Function/Subroutine Documentation
   subroutine dgejsv (character*1JOBA, character*1JOBU, character*1JOBV, character*1JOBR,
       character*1JOBT, character*1JOBP, integerM, integerN, double precision, dimension( lda, *
       )A, integerLDA, double precision, dimension( n )SVA, double precision, dimension( ldu, *
       )U, integerLDU, double precision, dimension( ldv, * )V, integerLDV, double precision,
       dimension( lwork )WORK, integerLWORK, integer, dimension( * )IWORK, integerINFO)
       DGEJSV

       Purpose:

	    DGEJSV computes the singular value decomposition (SVD) of a real M-by-N
	    matrix [A], where M >= N. The SVD of [A] is written as

			 [A] = [U] * [SIGMA] * [V]^t,

	    where [SIGMA] is an N-by-N (M-by-N) matrix which is zero except for its N
	    diagonal elements, [U] is an M-by-N (or M-by-M) orthonormal matrix, and
	    [V] is an N-by-N orthogonal matrix. The diagonal elements of [SIGMA] are
	    the singular values of [A]. The columns of [U] and [V] are the left and
	    the right singular vectors of [A], respectively. The matrices [U] and [V]
	    are computed and stored in the arrays U and V, respectively. The diagonal
	    of [SIGMA] is computed and stored in the array SVA.

       Parameters:
	   JOBA

		     JOBA is CHARACTER*1
		   Specifies the level of accuracy:
		  = 'C': This option works well (high relative accuracy) if A = B * D,
			with well-conditioned B and arbitrary diagonal matrix D.
			The accuracy cannot be spoiled by COLUMN scaling.
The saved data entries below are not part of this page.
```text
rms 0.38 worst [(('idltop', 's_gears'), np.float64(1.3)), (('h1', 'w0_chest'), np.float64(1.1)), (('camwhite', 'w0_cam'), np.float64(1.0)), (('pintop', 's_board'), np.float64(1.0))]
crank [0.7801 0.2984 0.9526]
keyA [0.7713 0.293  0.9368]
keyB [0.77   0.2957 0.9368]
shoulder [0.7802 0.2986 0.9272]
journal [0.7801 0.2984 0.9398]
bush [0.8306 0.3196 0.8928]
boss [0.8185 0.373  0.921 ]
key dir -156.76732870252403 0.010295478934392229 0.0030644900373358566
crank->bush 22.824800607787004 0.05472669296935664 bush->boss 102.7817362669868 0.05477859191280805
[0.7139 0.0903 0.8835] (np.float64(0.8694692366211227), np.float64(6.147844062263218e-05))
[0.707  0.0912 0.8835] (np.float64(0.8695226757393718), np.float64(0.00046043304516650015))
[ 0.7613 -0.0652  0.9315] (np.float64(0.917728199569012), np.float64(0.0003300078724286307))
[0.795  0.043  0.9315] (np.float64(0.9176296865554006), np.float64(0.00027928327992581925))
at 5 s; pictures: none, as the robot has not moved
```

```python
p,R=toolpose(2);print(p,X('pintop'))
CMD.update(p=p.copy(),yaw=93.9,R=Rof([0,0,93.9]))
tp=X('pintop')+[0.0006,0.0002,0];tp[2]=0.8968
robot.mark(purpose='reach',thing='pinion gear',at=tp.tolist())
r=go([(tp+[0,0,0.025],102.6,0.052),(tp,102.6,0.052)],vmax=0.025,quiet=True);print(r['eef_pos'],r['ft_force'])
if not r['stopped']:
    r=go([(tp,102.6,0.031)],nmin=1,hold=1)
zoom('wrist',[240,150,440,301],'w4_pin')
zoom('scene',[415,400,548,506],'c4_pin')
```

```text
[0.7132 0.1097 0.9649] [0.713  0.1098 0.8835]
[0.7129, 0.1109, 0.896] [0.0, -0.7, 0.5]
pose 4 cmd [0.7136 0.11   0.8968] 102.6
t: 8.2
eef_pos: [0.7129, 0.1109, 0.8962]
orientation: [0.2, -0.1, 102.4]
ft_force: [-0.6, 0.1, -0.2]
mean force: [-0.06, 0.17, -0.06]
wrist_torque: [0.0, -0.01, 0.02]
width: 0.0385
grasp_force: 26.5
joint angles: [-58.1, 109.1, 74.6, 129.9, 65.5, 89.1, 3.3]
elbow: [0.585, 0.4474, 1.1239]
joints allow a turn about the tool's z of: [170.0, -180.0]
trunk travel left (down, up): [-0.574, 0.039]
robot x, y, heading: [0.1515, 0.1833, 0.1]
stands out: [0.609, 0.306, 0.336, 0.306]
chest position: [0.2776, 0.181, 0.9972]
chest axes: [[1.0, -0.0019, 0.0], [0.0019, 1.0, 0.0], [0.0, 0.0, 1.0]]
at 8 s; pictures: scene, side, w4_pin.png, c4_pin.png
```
The
			accuracy of the computed output depends on the condition of
			B, and the procedure aims at the best theoretical accuracy.
			The relative error max_{i=1:N}|d sigma_i| / sigma_i is
			bounded by f(M,N)*epsilon* cond(B), independent of D.
			The input matrix is preprocessed with the QRF with column
			pivoting. This initial preprocessing and preconditioning by
			a rank revealing QR factorization is common for all values of
			JOBA. Additional actions are specified as follows:
		  = 'E': Computation as with 'C' with an additional estimate of the
			condition number of B. It provides a realistic error bound.
		  = 'F': If A = D1 * C * D2 with ill-conditioned diagonal scalings
			D1, D2, and well-conditioned matrix C, this option gives
			higher accuracy than the 'C' option. If the structure of the
			input matrix is not known, and relative accuracy is
			desirable, then this option is advisable. The input matrix A
			is preprocessed with QR factorization with FULL (row and
			column) pivoting.
		  = 'G'  Computation as with 'F' with an additional estimate of the
			condition number of B, where A=D*B. If A has heavily weighted
			rows, then using this condition number gives too pessimistic
			error bound.
		  = 'A': Small singular values are the noise and the matrix is treated
			as numerically rank defficient. The error in the computed
			singular values is bounded by f(m,n)*epsilon*||A||.
			The computed SVD A = U * S * V^t restores A up to
			f(m,n)*epsilon*||A||.
			This gives the procedure the licence to discard (set to zero)
			all singular values below N*epsilon*||A||.
		  = 'R': Similar as in 'A'. Rank revealing property of the initial
			QR factorization is used do reveal (using triangular factor)
			a gap sigma_{r+1} < epsilon * sigma_r in which case the
			numerical RANK is declared to be r. The SVD is computed with
			absolute error bounds, but more accurately than with 'A'.

	   JOBU

		     JOBU is CHARACTER*1
		   Specifies whether to compute the columns of U:
		  = 'U': N columns of U are returned in the array U.
		  = 'F': full set of M left sing. vectors is returned in the array U.
		  = 'W': U may be used as workspace of length M*N. See the description
			of U.
		  = 'N': U is not computed.

	   JOBV

		     JOBV is CHARACTER*1
		   Specifies whether to compute the matrix V:
		  = 'V': N columns of V are returned in the array V; Jacobi rotations
			are not explicitly accumulated.
		  = 'J': N columns of V are returned in the array V, but they are
			computed as the product of Jacobi rotations. This option is
			allowed only if JOBU .NE. 'N', i.e. in computing the full SVD.
		  = 'W': V may be used as workspace of length N*N. See the description
			of V.
		  = 'N': V is not computed.

	   JOBR

		     JOBR is CHARACTER*1
		   Specifies the RANGE for the singular values. Issues the licence to
		   set to zero small positive singular values if they are outside
		   specified range. If A .NE. 0 is scaled so that the largest singular
		   value of c*A is around DSQRT(BIG), BIG=SLAMCH('O'), then JOBR issues
		   the licence to kill columns of A whose norm in c*A is less than
		   DSQRT(SFMIN) (for JOBR.EQ.'R'), or less than SMALL=SFMIN/EPSLN,
		   where SFMIN=SLAMCH('S'), EPSLN=SLAMCH('E').
		  = 'N': Do not kill small columns of c*A. This option assumes that
			BLAS and QR factorizations and triangular solvers are
			implemented to work in that range. If the condition of A
			is greater than BIG, use DGESVJ.
		  = 'R': RESTRICTED range for sigma(c*A) is [DSQRT(SFMIN), DSQRT(BIG)]
			(roughly, as described above). This option is recommended.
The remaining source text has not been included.